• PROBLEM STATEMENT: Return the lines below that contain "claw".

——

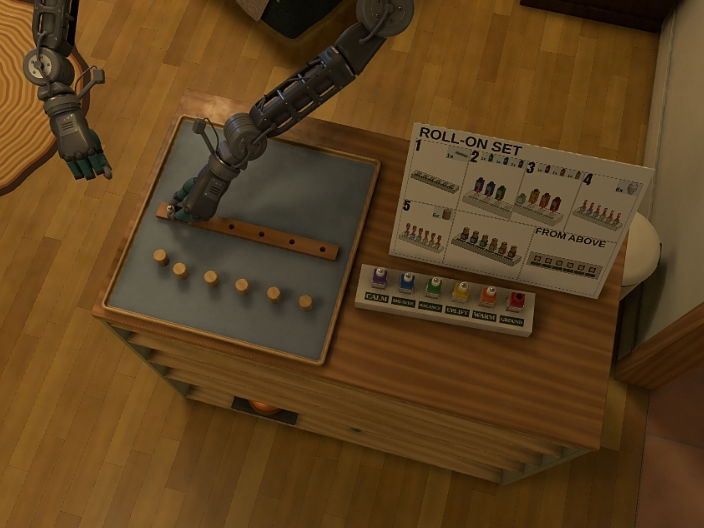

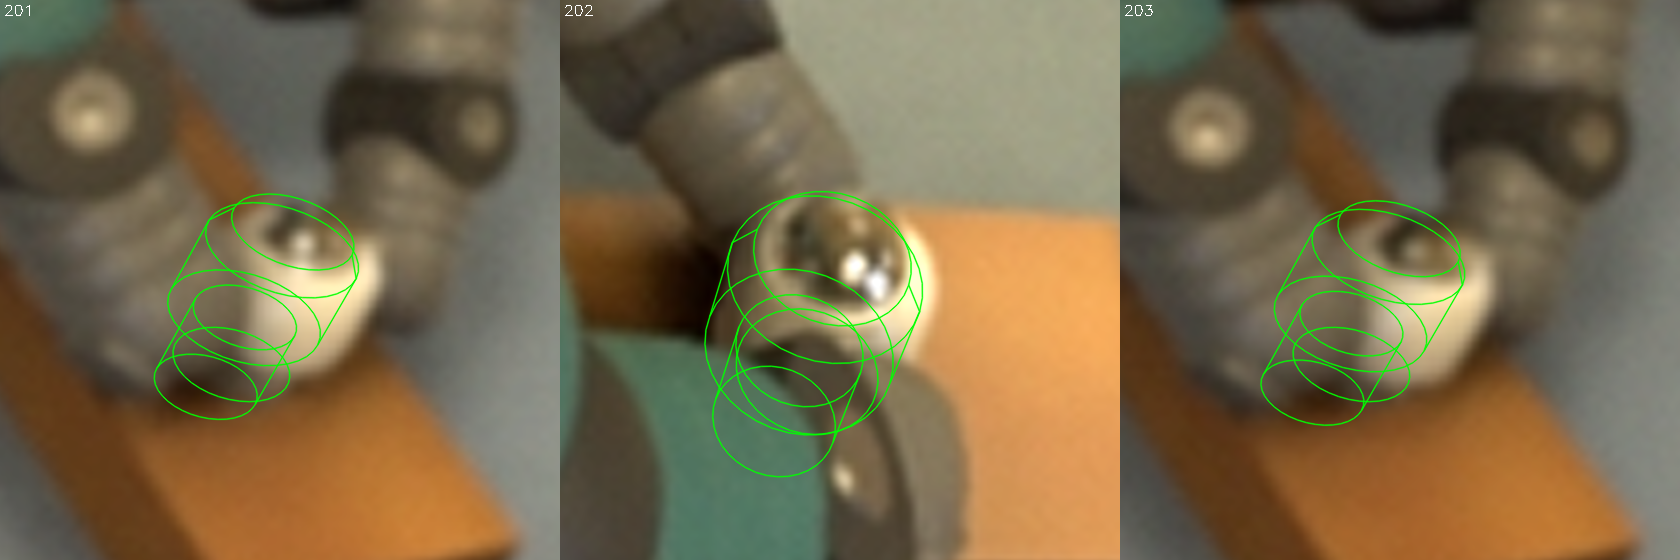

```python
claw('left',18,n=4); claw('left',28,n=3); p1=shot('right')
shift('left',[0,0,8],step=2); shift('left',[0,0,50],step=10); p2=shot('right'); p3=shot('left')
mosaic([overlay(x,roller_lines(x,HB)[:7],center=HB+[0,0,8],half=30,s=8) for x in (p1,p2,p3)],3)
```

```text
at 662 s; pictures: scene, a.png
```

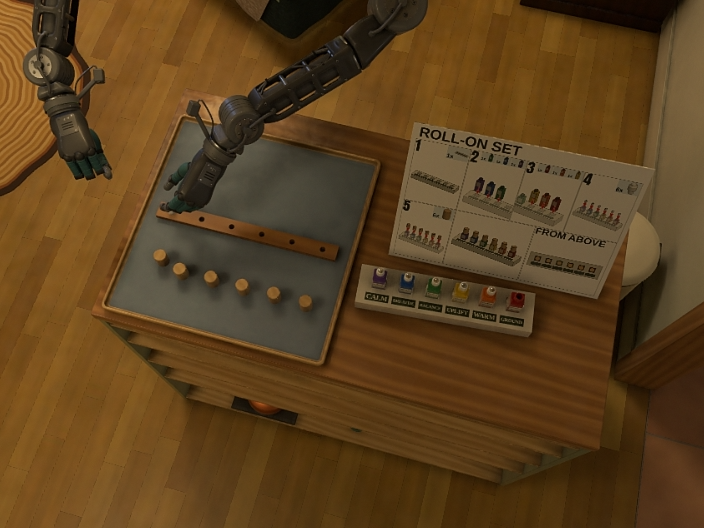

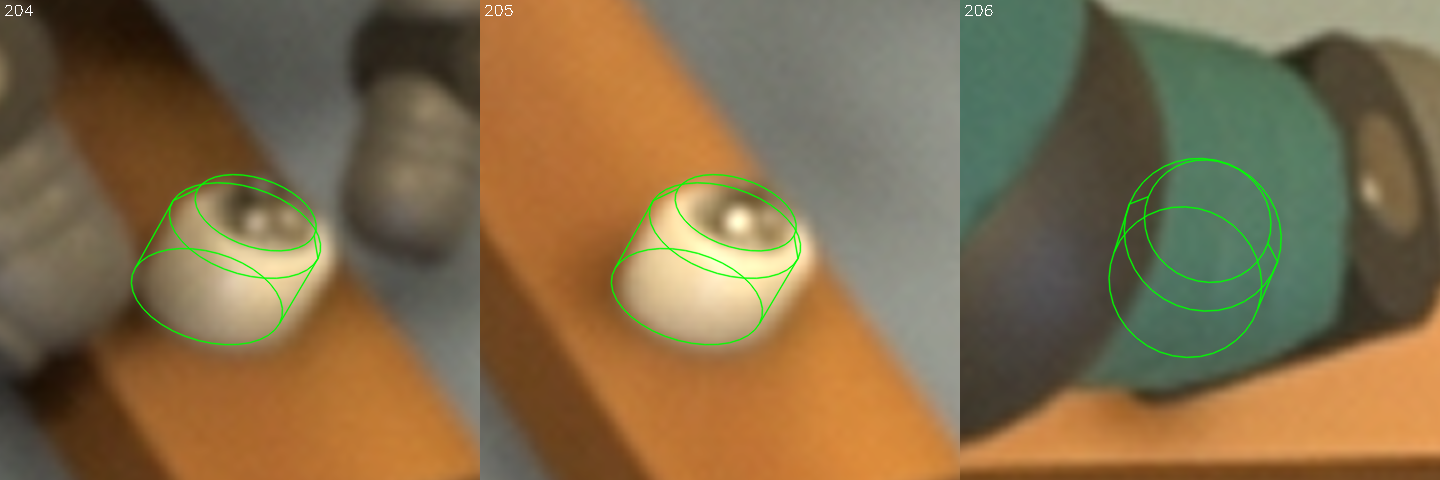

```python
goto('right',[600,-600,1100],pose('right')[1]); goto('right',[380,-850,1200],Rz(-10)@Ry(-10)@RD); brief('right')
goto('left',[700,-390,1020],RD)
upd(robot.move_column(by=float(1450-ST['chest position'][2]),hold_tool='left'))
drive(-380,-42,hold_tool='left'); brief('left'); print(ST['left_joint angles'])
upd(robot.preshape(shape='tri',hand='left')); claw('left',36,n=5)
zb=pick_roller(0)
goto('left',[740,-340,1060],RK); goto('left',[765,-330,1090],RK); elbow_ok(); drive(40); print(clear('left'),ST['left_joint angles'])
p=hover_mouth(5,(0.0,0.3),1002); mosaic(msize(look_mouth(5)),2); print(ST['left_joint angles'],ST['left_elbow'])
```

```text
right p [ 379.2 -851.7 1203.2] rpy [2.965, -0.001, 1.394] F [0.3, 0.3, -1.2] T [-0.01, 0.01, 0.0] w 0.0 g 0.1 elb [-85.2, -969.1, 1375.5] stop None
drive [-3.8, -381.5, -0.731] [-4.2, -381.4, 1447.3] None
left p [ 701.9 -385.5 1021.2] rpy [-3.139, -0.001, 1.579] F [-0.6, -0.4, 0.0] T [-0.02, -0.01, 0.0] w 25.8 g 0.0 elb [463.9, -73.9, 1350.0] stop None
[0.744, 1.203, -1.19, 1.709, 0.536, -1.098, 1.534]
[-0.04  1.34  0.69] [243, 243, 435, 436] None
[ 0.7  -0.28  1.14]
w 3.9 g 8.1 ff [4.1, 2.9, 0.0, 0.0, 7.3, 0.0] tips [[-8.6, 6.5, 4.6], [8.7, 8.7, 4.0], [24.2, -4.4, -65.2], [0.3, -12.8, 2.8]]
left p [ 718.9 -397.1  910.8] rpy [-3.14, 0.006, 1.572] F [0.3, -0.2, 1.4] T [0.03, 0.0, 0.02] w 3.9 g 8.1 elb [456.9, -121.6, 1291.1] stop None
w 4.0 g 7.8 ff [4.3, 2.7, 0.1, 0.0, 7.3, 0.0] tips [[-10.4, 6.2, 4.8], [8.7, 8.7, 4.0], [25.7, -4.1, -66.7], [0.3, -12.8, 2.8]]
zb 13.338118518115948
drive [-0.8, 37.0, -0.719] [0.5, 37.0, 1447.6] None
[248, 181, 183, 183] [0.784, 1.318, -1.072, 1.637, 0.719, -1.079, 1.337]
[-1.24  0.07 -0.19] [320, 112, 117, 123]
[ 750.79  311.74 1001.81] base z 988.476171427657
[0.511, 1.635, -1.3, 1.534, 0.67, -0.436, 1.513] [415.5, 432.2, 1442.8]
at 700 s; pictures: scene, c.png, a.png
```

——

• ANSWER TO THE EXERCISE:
claw('left',18,n=4); claw('left',28,n=3); p1=shot('right')
upd(robot.preshape(shape='tri',hand='left')); claw('left',36,n=5)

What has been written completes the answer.